Gandhi–Howard Soil Pledge

Taken at Indore College of Agriculture, Indore, India on 4th Oct 2015.

On the occasion of the Sir Albert Howard Memorial Conference Soil Pilgrimage, in the Year of Soil 2015.

“To forget how to dig the earth and tend the soil is to forget ourselves.” — Gandhi

We have gathered at Indore College of Agriculture to remember Sir Albert Howard and to celebrate the Year of Soil 2015.

To dedicate ourselves and our communities for a transition from a violent chemical industrial agriculture that is destroying soil fertility and trapping farmers in debt for high cost seeds and chemicals.

We pledge to build a global movement to make peace with the soil, on which rests the future of humanity.

As the ancient Vedas recognized 4000 years ago:

“Upon this handful of soil our survival depends. Care for it, and it will grow our food, our fuel, our shelter and surround us with beauty. Abuse it, and the soil will collapse and die, taking humanity with it.”

In living soil lies the prosperity and security of civilization. In the death of soil is the death of civilization.

Our future is inseparable from the future of the Earth. It is no accident that the word human has its roots in humus — soil in Latin — and Adam, the first human in Abrahamic traditions, is derived from Adamus — soil in Hebrew.

We forget that we are soil.

In taking care of the soil, we reclaim our humanity.

Ecological regenerative agriculture is based on recycling organic matter, and hence recycling nutrients. It is based on the Law of Return and on giving nutrients back to the soil, not simply taking nutrition out of it.

Taking without giving is a robbery of the soil and a banditry — “a particularly mean form of banditry, because it involves the robbing of future generations which are not here to defend themselves.” (Howard, Albert — The Soil and Health, 1956, p.63)

In taking care of the soil we also produce more food on less land. Fertile soils are the sustainable answer to food and nutrition security.

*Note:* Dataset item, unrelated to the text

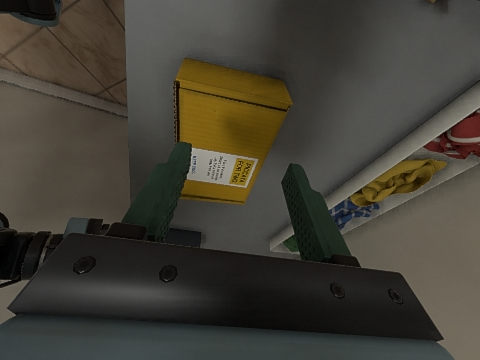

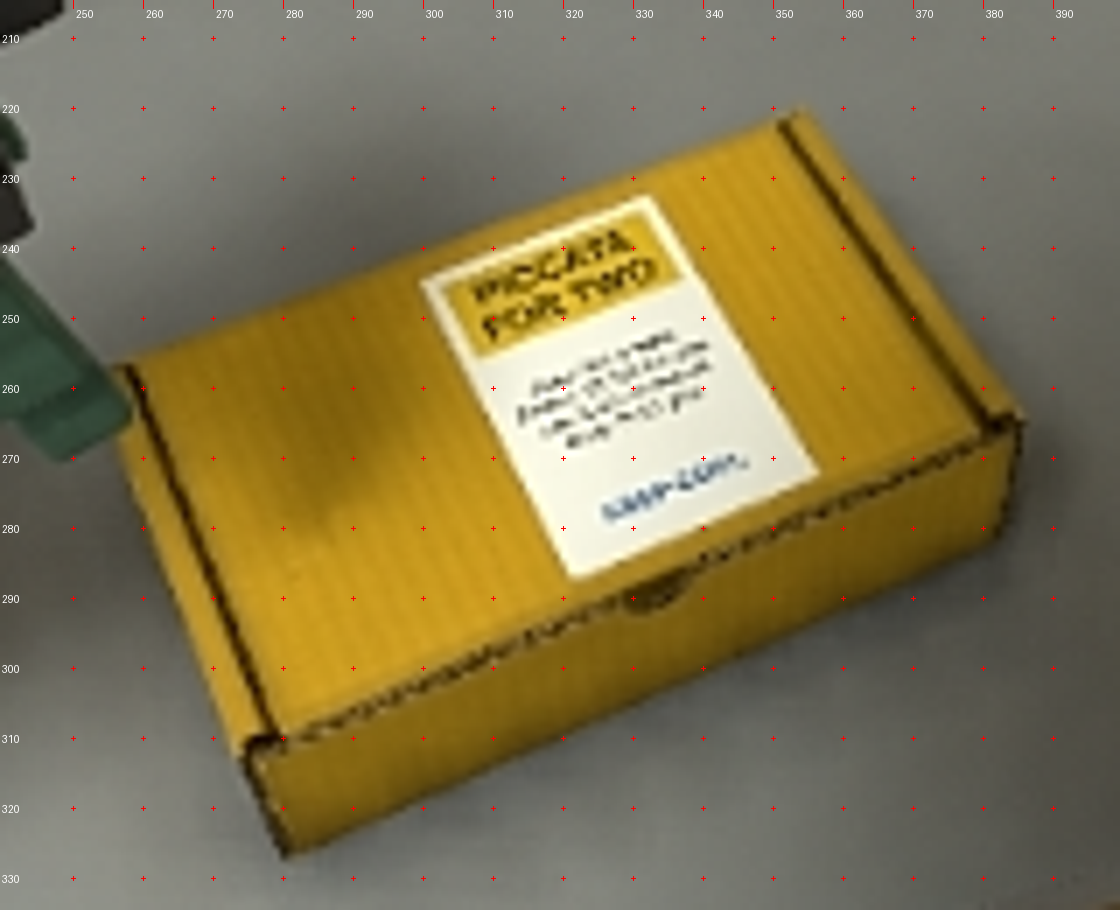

Soils rich in living organic carbon and humus are also the most effective solution for mitigation and adaptation to climate change. A fossil fuel driven economy, including industrial agriculture, has increased the concentration of carbon dioxide in the atmosphere to levels triggering climate instability and climate chaos.

We need to reduce emissions and reduce carbon stocks in the atmosphere. Organic farming offers an ecological process to take excess carbon from the air — where it does not belong — and put it in the soil, where it belongs.

Soils rich in organic matter also hold more water, reducing the demand for irrigation and increasing drought resilience and climate security.

We pledge to take care of the planet and the human community by taking care of the soil.

We commit ourselves to breaking out of the vicious cycle of violence and degeneration and creating virtuous cycles based on non-violence and regeneration.